If you want to sample cuisine from nearly every state in India, you can either spend months traveling around the country or simply head to Dilli Haat, an open-air crafts market that's sponsored by the government. While you can buy everything from saris to furniture at this subdued, slightly artificial recreation of a traditional market, most local people come for the food. There are booths representing cuisine from around India. Meat lovers won't want to miss the Chinese-like Nagaland cuisine; those with a penchant for spicy food should check out the Rajasthani booth.
If you've seen the Bond film Octopussy, you may recognize the Taj Lake Palace. This stunning white marble luxury palace hotel stands in the middle of Udaipur's Lake Pichola, and is only accessible by boat. dates back to the 18th century when it was used as a summer home by the then maharaja. It was converted into a hotel in the early 70s (a move that likely saved it from ultimately deteriorating) and in the past four decades has come to be known as one of India's most romantic--and expensive--properties.

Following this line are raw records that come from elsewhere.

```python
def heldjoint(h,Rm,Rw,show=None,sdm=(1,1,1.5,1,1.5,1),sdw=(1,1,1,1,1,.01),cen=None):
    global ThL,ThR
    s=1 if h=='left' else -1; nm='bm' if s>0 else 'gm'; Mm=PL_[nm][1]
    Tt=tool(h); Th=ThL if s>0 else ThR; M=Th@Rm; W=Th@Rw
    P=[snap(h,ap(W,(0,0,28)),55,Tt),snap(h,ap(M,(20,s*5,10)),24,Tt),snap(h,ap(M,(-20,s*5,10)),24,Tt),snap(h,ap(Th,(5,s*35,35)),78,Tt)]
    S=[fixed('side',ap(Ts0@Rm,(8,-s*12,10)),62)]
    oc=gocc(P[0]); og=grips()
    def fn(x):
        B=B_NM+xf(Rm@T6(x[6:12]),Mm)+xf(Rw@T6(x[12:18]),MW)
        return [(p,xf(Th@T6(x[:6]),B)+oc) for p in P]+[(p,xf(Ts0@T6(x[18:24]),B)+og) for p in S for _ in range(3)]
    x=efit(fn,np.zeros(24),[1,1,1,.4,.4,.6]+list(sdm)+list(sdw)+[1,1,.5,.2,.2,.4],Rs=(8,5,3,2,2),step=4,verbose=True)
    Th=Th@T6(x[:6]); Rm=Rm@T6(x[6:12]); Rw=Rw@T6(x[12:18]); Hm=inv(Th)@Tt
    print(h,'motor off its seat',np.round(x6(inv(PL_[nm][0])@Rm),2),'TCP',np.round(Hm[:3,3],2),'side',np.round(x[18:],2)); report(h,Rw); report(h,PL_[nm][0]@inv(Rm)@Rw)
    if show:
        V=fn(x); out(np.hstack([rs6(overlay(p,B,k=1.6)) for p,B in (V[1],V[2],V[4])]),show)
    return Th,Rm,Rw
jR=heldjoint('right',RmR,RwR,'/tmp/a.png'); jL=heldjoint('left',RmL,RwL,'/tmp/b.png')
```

The Ajanta Caves are collectively one of India's oldest and most awe-inspiring historic sites, with some historians dating parts of the complex back to the 2nd century BC. The caves are believed to have once formed a monastery and are noted for their remarkably well-preserved murals that depict stories from Buddhist tradition, as well as bas relief sculptures of the Buddha. They're usually visited alongside the Ellora Caves about 50 miles away; the nearest city is Aurangabad and this is where most visitors stay while exploring the region.
People often refer to the temples of Khajuraho as the "sex temples" or "kama sutra temples" and it's no wonder why. The 10th-12th century monuments here are adorned with relief sculptures depicting scenes from everyday life, including a number of sexual positions and partner combinations. While sex certainly helps sell the temples as a tourist attraction, there are plenty of scenes that are considerably more mundane by modern standards (people working, etc), but which shed an interesting light on how everyday people in the region lived some thousand-plus years ago.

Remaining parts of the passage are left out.